Chart 1: Average β+, β– and α Particle Energies (MeV) of Radioisotopes From Table 1.
Chart 2: Particle Yield (%) of Isotopes From Table 1
A summary of the parameters of these isotopes is described below with comments on the theranostic use.
Cu-64 emits both β⁺ and β⁻ particles, with an average positron energy of ~0.278 MeV and a positron yield of ~17.4%, enabling PET imaging and potential therapy.
F-18 offers the lowest average positron energy (~0.25 MeV) and highest yield (~96.7%), making it ideal for high-resolution PET imaging.
Ga-68 has a higher average positron energy (~0.836 MeV) and higher yield (~88.9%), allowing faster imaging but with slightly reduced spatial resolution.
Cu-67 emits β⁻ particles with an average energy of ~0.141 MeV, suitable for targeted therapy; it also emits 0.209 MeV gamma hotons and could also be used for SPECT imaging.

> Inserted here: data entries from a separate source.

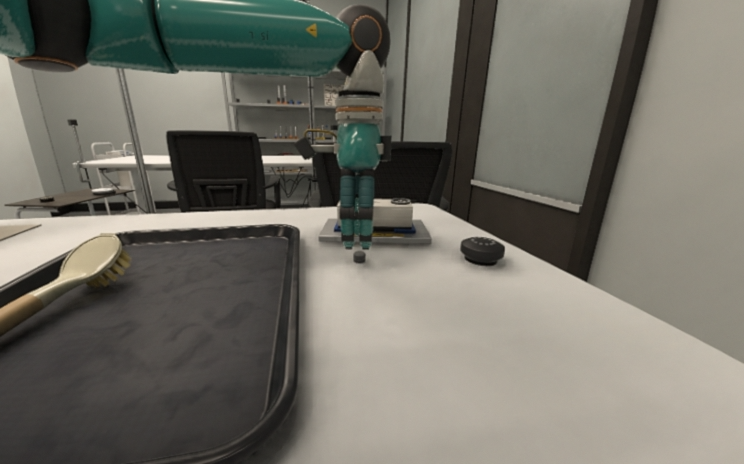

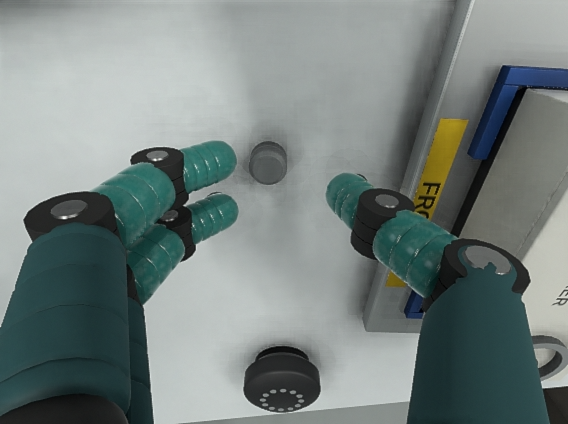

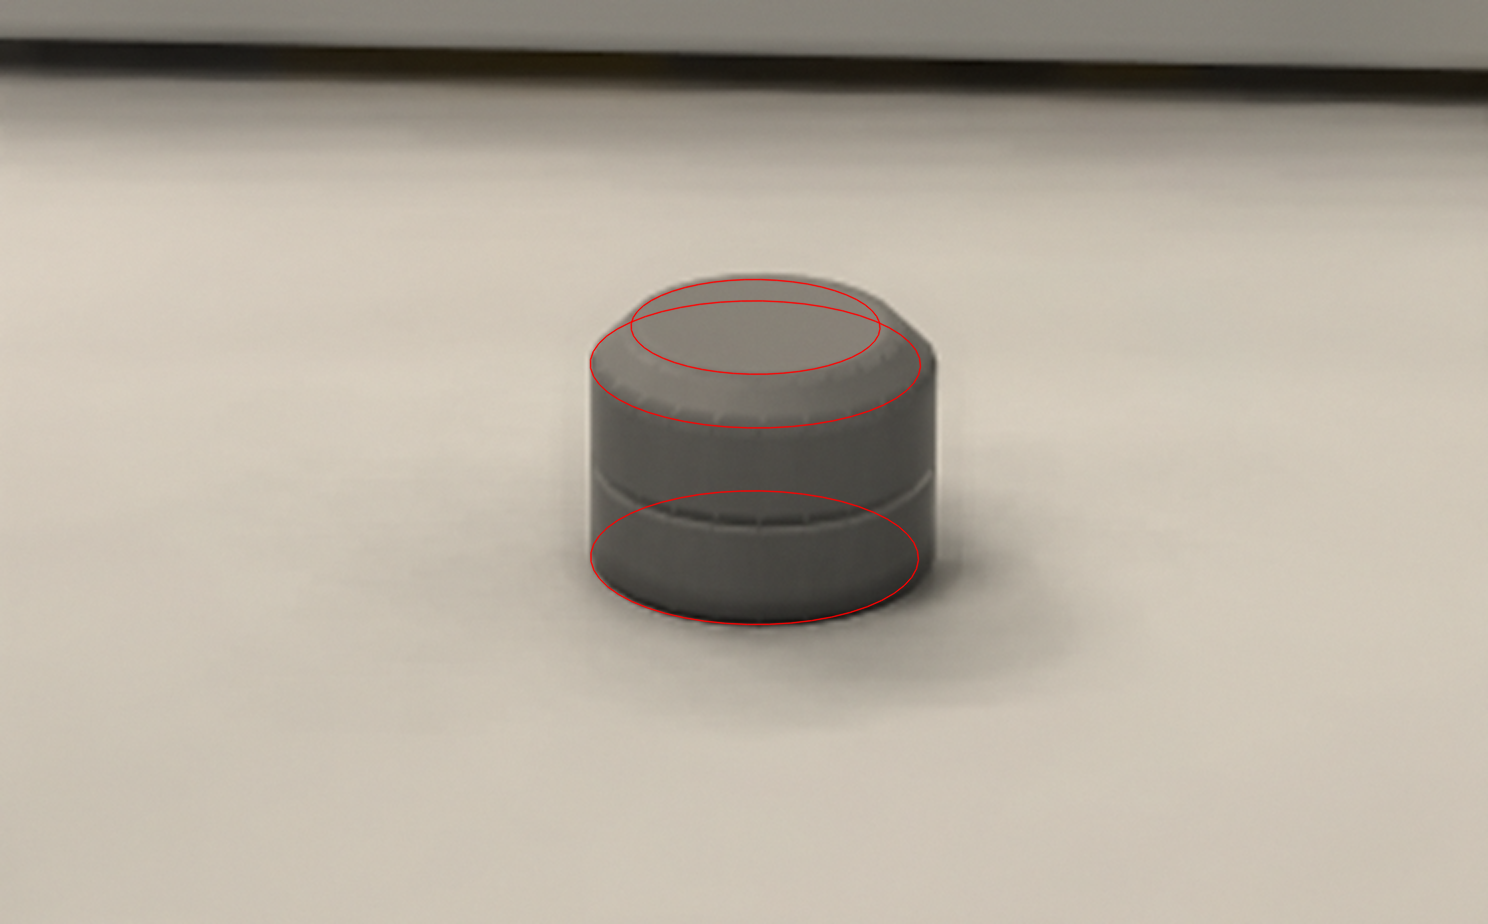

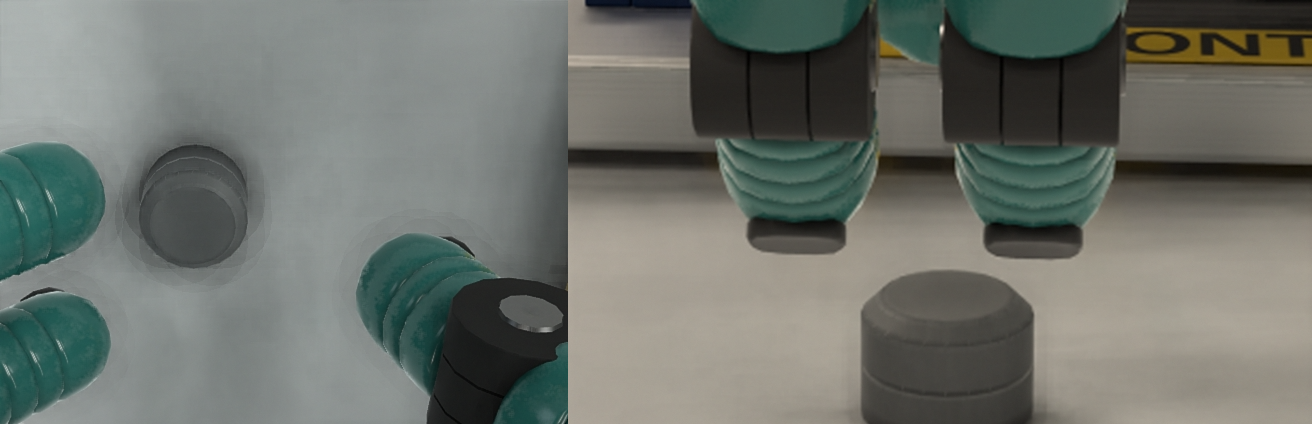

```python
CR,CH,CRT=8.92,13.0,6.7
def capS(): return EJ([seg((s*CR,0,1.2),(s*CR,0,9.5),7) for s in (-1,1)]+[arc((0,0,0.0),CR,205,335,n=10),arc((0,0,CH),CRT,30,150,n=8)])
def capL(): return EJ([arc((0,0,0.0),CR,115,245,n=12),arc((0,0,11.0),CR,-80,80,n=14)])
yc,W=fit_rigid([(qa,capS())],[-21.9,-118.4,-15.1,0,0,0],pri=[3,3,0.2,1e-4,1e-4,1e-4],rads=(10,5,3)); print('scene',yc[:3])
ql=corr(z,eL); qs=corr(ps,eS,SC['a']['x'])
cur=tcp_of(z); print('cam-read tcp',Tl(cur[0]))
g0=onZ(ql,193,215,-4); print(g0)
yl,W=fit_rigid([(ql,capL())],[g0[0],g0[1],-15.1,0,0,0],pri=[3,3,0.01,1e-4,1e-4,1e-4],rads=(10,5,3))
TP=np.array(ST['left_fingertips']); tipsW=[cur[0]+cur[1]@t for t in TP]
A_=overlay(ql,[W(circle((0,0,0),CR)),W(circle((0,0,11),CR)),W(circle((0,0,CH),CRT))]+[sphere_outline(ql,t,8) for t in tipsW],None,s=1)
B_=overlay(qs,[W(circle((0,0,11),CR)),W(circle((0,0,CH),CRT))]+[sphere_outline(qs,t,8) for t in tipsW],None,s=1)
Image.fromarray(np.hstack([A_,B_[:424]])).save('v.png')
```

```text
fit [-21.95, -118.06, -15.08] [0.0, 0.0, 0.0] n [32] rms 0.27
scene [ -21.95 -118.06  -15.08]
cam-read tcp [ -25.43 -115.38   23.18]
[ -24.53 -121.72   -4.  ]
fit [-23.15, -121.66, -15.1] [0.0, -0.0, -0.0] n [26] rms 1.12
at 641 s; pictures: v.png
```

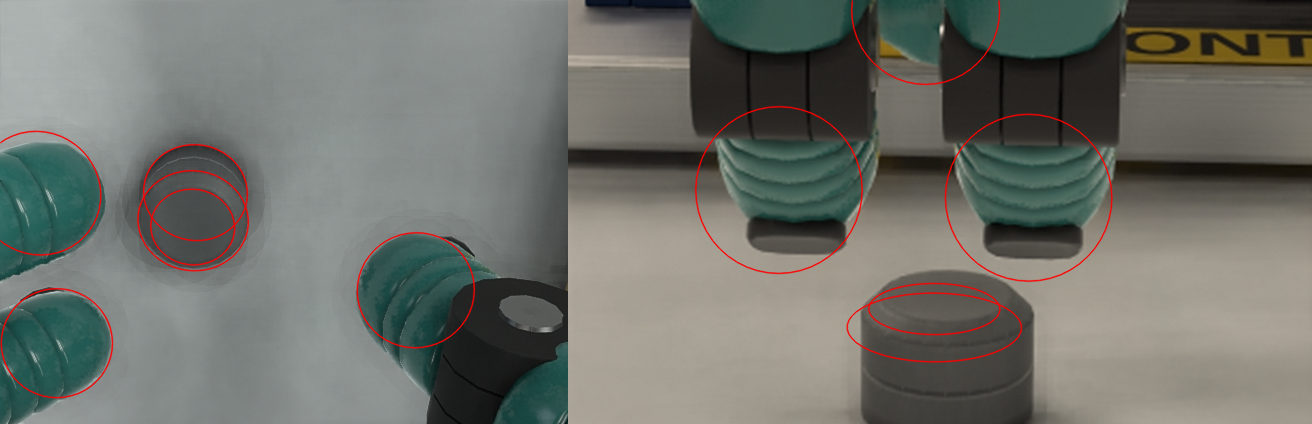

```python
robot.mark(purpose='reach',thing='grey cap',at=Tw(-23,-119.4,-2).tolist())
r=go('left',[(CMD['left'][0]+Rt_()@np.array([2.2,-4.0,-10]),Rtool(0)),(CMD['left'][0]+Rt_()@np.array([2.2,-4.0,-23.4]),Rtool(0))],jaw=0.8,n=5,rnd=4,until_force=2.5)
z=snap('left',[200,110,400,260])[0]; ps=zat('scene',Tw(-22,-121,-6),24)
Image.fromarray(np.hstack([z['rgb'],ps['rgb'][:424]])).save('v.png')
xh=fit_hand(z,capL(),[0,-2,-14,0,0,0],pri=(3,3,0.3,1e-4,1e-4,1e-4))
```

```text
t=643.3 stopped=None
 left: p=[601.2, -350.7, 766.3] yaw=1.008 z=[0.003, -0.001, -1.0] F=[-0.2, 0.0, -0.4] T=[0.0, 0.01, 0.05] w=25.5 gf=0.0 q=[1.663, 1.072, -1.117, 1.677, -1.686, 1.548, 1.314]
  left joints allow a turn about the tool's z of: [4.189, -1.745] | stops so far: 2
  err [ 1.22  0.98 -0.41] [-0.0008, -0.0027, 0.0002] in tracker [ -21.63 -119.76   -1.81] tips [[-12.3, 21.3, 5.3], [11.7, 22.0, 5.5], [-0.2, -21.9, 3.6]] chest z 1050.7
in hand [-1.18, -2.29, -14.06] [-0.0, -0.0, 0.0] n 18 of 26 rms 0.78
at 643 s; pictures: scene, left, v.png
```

Lu-177 emits β⁻ emissions averaging ~0.134 MeV; it also has gamma photons (208 keV) for suitable for SPECT imaging.
Ac-225 is an α emitter with an average alpha energy of ~5.83 MeV, producing high linear energy transfer (LET) for potent cell killing over short ranges.
Dual Target Radioligands from literature
During the literature search for dual biomarker radioligands, we came across FAPI-RGD radioligand, which includes fibroblast activation protein inhibitor (FAPI) biomarker for tumor-associated fibroblasts, and an RGD peptide biomarker expressed in tumor vasculature and angiogenic sites. Early phase preliminary studies were presented for the DOTA-FAPI-RGD radioligand (ref.: “Preliminary Safety, Biodistribution, and Dosimetry of Fibroblast activation protein and Integrin αvβ3 dual targeting radioligand 177Lu-DOTA-FAPI-RGD: First-in-Human Results”, link here). The study was conducted on patients with advanced pancreatic, ovarian, and renal adenocarcinomas. ¹⁷⁷Lu-DOTA-FAPI-RGD was used as a therapeutic agent whereas ⁶⁸Ga-containing ligand was used as a diagnostic agent. Early results showed nearly 90 percent patients experienced tumor shrinkage or disease stabilization.
Final Thoughts
The emergence of dual biomarker radioligands marks an important advancement in precision oncology, offering enhanced tumor detection and treatment through dual-targeting. A Cu-64/Cu-67-based true theranostic radioligand is proposed for mCRPC. Beyond copper isotopes, other radiometal combinations such as Ga-68/Cu-67, Cu-64/Lu-177 could be used. The dual-biomarker radioligand approach broadens the therapeutic window and offers a promising avenue to elevate the standard of care in nuclear medicine.